Allo stesso modo so che molti italiani non hanno capito perché gli inglesi hanno votato per la Brexit, ma a chi come me conosce un po’ il nord-est dell’isola è apparso subito evidente. Purtroppo, certi aspetti non si capiscono leggendo i quotidiani italiani (che dedicano così poca attenzione all’estero) o in qualche giorno di vacanza, bisogna parlare con chi è del posto e imparare a vedere con gli occhi dei local.

La migrazione ci regala l’abilità di vedere certe situazioni da un punto di vista diverso. Così, anche se è certamente vero che abbiamo perso il contatto con il punto di vista italiano – lo dimostra il fatto che alle ultime elezioni politiche gli italiani all’estero hanno votato in modo molto diverso da quelli in Italia – ne abbiamo acquistato uno diverso, che guarda oltre i confini di uno Stato e abbraccia tutto il continente che è diventato ora la nostra vera casa.

La super comunicazione

Questo è il superpotere più difficile da spiegare. Il punto è che ovunque io mi trovi, all’estero o in Italia, sento di avere particolare facilità a relazionarmi con altre persone che in quel momento hanno lo status di straniero. So che pare strano, ma noto sempre che mentre gli stanziali hanno qualche attimo di esitazione (forse stanno pensando: “Chissà se morde”), a noi emigrati basta uno sguardo e stabiliamo subito un contatto.

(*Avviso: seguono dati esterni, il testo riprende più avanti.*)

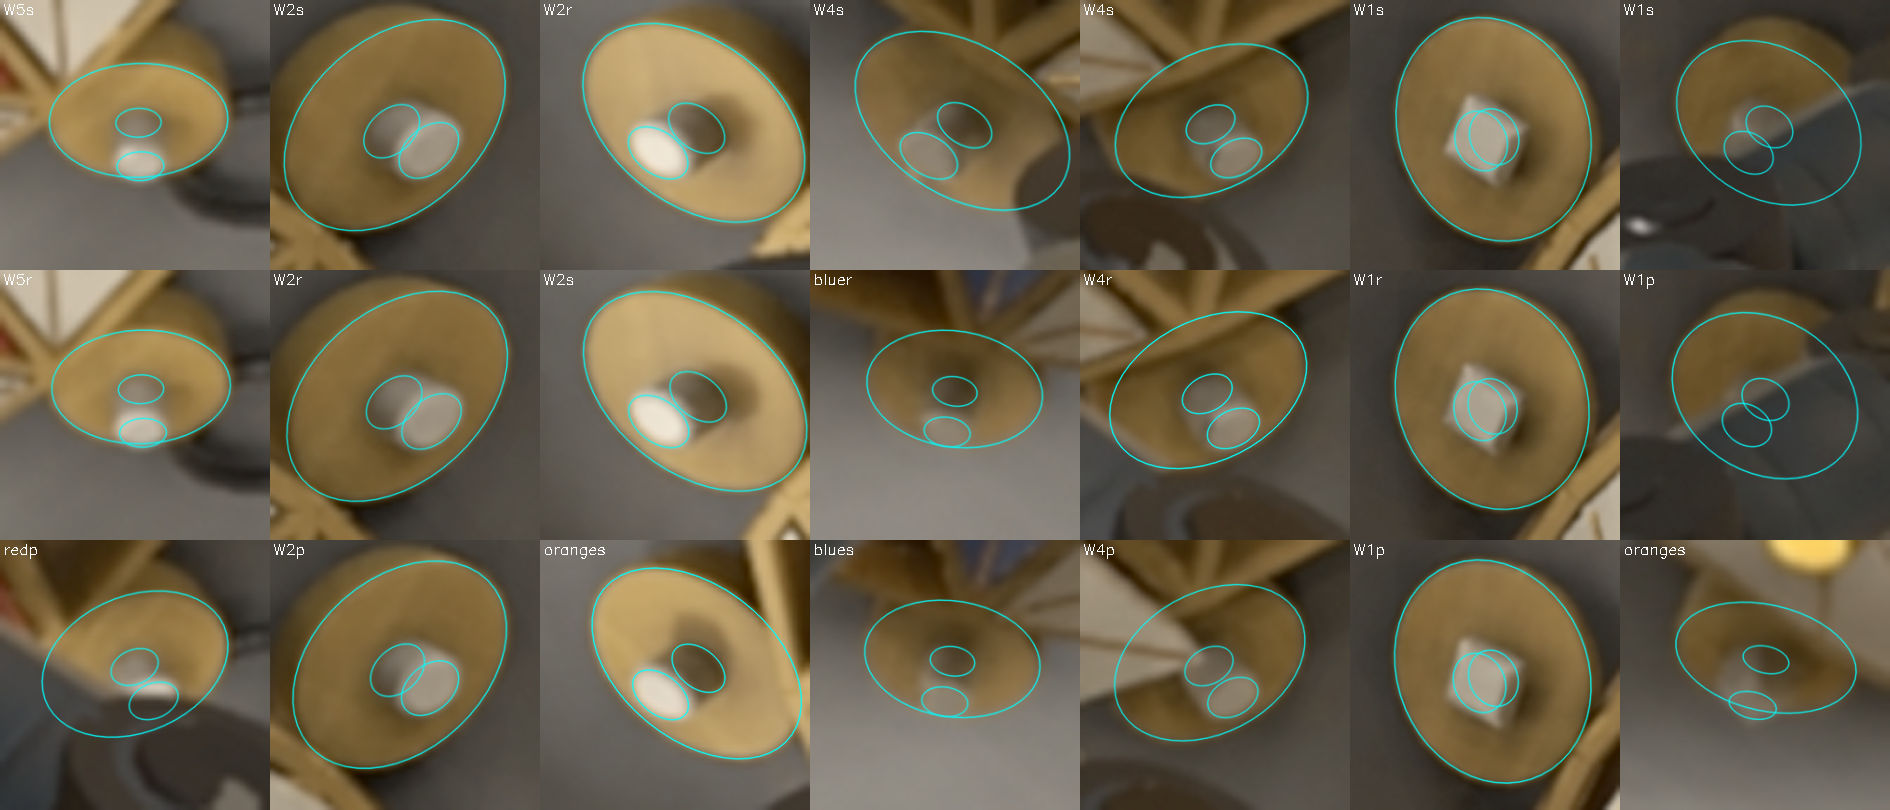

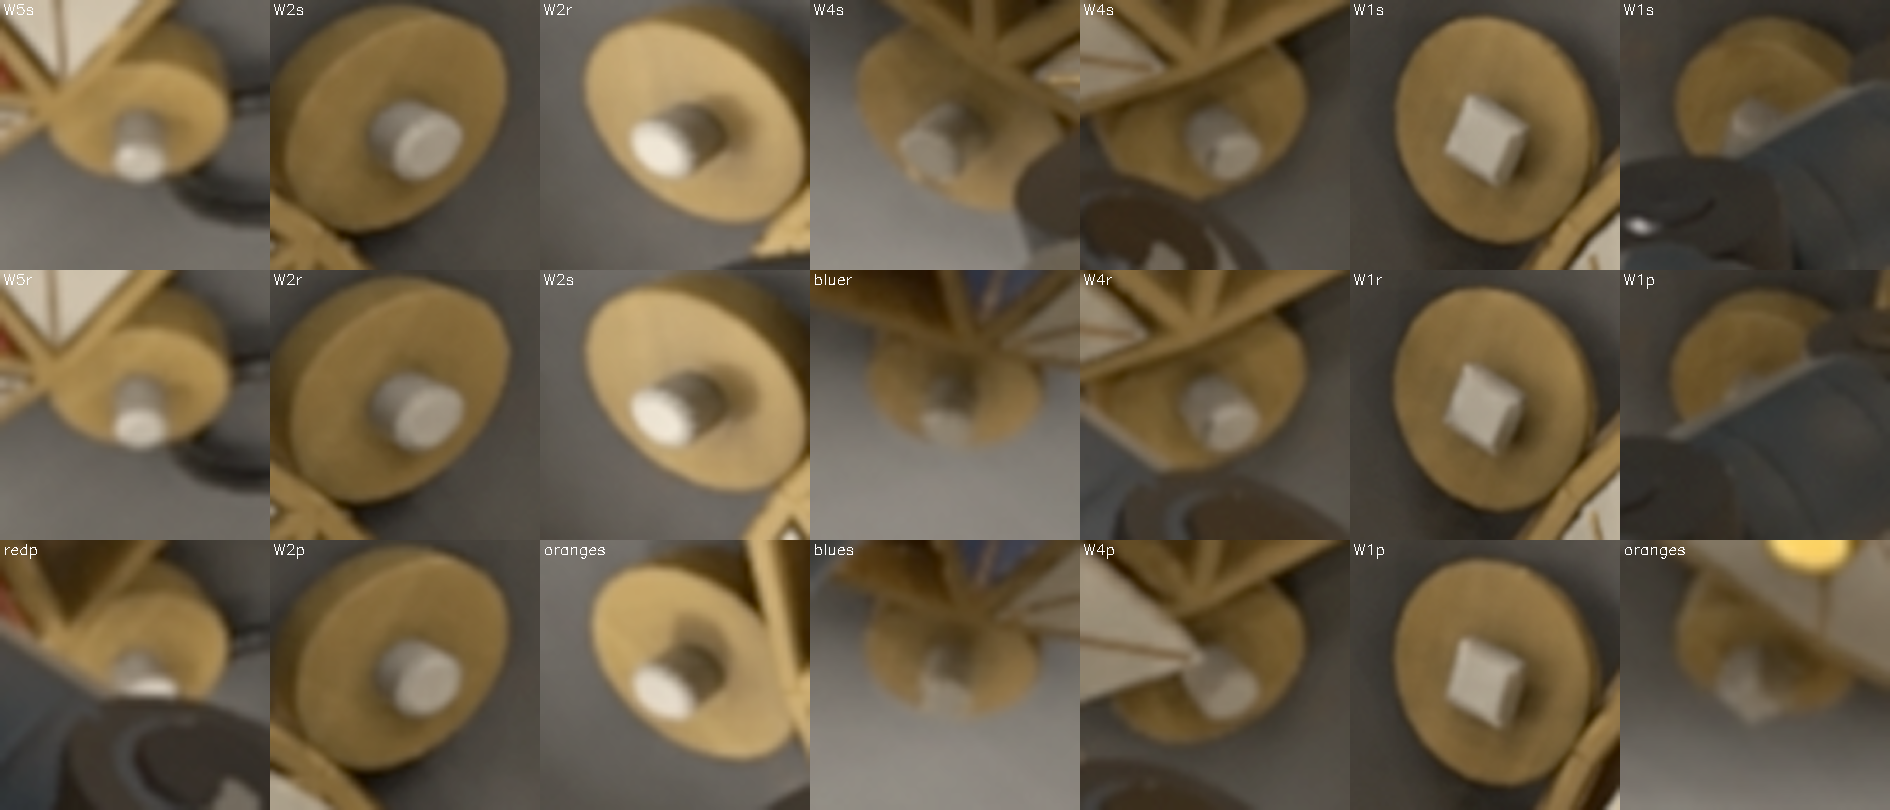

So che è facile legare questo superpotere alla nostra abilità linguistica e all’abitudine a comprendere accenti “non convenzionali”, ma credo sia soprattutto il risultato della nostra condizione. Da anni vivo con la perenne consapevolezza del mio status di “altro”, e so che il minimo dettaglio (un gesto, una parola, il mio accento…) può tradire la mia identità e influenzare (spesso negativamente) la reazione degli altri. Forse è grazie a ciò che ho facilità a comunicare e fare amicizia con chi, proprio come me, so essere in costante cammino su una corda, in perenne ricerca di equilibrio tra il desiderio di essere sé stesso e quello di nascondere la propria identità per integrarsi meglio.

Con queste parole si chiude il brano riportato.